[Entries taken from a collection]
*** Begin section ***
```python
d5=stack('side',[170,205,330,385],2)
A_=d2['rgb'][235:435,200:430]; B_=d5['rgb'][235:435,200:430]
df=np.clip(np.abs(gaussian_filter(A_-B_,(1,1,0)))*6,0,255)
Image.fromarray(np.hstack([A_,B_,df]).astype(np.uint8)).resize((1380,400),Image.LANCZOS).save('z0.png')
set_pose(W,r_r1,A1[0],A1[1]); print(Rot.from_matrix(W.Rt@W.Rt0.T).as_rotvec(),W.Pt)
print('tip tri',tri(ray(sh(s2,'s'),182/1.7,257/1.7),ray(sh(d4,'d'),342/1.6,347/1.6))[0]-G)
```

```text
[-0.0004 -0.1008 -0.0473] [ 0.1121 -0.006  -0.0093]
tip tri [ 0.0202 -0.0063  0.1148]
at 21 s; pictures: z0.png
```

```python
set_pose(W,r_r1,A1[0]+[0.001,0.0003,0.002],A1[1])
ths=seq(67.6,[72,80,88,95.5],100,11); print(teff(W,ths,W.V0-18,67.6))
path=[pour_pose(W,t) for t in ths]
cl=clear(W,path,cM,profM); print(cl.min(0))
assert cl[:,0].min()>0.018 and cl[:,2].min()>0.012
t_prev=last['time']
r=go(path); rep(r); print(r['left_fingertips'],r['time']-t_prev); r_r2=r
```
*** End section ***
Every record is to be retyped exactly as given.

```python
d5=stack('side',[170,205,330,385],2)
A_=d2['rgb'][235:435,200:430]; B_=d5['rgb'][235:435,200:430]
df=np.clip(np.abs(gaussian_filter(A_-B_,(1,1,0)))*6,0,255)
Image.fromarray(np.hstack([A_,B_,df]).astype(np.uint8)).resize((1380,400),Image.LANCZOS).save('z0.png')
set_pose(W,r_r1,A1[0],A1[1]); print(Rot.from_matrix(W.Rt@W.Rt0.T).as_rotvec(),W.Pt)
print('tip tri',tri(ray(sh(s2,'s'),182/1.7,257/1.7),ray(sh(d4,'d'),342/1.6,347/1.6))[0]-G)
```

```text
[-0.0004 -0.1008 -0.0473] [ 0.1121 -0.006  -0.0093]
tip tri [ 0.0202 -0.0063  0.1148]
at 21 s; pictures: z0.png
```

```python
set_pose(W,r_r1,A1[0]+[0.001,0.0003,0.002],A1[1])
ths=seq(67.6,[72,80,88,95.5],100,11); print(teff(W,ths,W.V0-18,67.6))
path=[pour_pose(W,t) for t in ths]
cl=clear(W,path,cM,profM); print(cl.min(0))
assert cl[:,0].min()>0.018 and cl[:,2].min()>0.012
t_prev=last['time']
r=go(path); rep(r); print(r['left_fingertips'],r['time']-t_prev); r_r2=r
```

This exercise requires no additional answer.